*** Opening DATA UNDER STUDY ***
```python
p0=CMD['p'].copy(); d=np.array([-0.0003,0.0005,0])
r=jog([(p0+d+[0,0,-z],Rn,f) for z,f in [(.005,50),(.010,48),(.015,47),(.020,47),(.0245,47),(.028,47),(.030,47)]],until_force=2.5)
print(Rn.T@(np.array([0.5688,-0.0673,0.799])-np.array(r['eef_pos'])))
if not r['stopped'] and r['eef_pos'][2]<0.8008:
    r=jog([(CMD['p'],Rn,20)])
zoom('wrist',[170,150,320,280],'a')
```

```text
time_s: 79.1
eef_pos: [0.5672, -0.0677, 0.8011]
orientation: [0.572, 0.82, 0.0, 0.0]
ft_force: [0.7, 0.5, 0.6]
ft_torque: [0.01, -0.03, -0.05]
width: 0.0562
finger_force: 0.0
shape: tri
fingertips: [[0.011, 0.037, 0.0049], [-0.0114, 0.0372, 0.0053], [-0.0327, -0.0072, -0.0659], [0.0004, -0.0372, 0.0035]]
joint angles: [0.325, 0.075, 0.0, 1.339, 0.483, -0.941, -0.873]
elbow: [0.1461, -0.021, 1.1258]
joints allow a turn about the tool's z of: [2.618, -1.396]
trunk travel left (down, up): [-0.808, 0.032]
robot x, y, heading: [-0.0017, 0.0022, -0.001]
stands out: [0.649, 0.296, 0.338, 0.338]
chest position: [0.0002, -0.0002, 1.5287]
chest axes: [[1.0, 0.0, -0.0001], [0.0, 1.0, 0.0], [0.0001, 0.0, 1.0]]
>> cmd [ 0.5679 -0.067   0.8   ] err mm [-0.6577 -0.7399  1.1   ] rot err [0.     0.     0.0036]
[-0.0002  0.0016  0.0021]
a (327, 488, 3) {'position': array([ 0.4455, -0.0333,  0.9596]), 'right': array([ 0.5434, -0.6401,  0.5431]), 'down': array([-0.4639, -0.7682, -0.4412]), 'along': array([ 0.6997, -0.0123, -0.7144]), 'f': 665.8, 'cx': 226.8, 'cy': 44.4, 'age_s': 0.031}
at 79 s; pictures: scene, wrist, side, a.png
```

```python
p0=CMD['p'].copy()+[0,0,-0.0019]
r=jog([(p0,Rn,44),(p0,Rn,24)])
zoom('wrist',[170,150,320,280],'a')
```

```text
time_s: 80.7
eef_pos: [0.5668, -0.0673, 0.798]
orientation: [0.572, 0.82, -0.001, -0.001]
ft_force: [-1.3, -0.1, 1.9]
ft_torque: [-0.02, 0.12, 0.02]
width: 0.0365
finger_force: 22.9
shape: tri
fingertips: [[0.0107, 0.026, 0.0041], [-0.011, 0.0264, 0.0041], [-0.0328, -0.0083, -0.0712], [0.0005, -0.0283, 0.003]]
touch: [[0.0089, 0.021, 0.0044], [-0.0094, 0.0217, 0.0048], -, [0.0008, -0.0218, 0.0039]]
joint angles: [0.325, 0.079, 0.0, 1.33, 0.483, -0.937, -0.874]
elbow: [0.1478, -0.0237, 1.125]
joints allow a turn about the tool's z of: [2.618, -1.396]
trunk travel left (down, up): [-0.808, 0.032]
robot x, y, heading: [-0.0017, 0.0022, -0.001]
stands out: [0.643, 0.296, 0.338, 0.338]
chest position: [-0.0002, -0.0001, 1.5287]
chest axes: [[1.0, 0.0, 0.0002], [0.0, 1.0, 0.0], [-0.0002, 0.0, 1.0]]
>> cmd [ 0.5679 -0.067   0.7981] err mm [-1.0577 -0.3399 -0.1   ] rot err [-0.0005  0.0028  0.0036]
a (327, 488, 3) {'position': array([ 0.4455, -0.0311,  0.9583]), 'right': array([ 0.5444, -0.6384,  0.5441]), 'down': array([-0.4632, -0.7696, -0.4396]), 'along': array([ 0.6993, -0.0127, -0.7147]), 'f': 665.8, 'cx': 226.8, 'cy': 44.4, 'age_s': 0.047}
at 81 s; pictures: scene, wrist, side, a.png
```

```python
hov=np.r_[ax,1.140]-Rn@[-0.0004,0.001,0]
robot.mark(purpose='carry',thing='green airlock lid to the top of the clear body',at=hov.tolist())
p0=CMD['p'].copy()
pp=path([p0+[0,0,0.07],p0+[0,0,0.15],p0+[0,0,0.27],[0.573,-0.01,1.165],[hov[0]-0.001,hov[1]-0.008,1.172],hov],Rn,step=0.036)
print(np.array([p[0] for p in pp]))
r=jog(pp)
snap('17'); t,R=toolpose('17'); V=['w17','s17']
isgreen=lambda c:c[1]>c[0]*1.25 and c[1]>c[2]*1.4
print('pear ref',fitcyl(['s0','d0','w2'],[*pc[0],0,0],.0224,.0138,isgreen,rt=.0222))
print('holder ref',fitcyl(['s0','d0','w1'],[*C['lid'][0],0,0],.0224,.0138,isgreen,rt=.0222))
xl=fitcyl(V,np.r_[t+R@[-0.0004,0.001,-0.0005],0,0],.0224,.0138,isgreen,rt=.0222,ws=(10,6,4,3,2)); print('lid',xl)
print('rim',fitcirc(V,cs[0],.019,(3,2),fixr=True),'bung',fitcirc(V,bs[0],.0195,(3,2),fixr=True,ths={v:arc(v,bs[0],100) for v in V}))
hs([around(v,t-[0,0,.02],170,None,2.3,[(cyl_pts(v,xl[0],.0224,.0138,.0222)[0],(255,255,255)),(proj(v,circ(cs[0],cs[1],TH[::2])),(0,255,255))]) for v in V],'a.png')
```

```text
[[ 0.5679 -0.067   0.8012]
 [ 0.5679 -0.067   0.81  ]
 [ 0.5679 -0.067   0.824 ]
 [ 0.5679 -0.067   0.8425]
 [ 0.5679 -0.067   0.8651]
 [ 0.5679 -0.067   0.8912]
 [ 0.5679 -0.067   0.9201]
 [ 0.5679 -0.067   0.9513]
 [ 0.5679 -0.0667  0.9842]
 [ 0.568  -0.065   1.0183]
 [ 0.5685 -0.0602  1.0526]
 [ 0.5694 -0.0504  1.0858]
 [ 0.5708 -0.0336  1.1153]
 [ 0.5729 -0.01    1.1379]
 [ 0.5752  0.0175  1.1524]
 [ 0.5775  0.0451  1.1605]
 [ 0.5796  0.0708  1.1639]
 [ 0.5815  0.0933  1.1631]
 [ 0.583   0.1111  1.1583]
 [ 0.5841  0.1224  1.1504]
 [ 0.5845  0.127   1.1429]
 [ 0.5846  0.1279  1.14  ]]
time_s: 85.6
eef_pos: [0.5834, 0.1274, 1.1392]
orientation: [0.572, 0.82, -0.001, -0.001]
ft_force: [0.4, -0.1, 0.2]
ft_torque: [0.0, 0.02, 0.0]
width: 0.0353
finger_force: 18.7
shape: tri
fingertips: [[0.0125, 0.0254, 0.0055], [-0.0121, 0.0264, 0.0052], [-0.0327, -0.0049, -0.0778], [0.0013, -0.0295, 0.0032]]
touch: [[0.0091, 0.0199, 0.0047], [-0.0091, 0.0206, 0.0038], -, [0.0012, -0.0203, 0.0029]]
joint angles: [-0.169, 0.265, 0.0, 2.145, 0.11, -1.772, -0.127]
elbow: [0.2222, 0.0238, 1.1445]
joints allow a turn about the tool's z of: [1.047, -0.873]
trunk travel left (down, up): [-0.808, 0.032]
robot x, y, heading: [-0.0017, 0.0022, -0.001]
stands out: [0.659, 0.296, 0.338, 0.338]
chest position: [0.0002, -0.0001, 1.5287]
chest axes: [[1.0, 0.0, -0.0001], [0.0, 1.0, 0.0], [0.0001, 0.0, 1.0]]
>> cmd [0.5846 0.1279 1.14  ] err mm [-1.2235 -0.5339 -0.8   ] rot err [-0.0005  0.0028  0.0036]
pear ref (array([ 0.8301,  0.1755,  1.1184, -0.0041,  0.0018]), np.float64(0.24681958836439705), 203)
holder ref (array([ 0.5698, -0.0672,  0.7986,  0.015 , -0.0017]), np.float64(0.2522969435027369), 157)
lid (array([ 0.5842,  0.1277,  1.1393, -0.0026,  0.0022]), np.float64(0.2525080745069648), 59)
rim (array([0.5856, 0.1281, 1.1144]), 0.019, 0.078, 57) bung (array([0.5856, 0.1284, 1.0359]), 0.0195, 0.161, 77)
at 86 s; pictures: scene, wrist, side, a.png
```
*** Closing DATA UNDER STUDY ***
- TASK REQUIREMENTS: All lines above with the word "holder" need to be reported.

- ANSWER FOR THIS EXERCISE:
print('holder ref',fitcyl(['s0','d0','w1'],[*C['lid'][0],0,0],.0224,.0138,isgreen,rt=.0222))
holder ref (array([ 0.5698, -0.0672,  0.7986,  0.015 , -0.0017]), np.float64(0.2522969435027369), 157)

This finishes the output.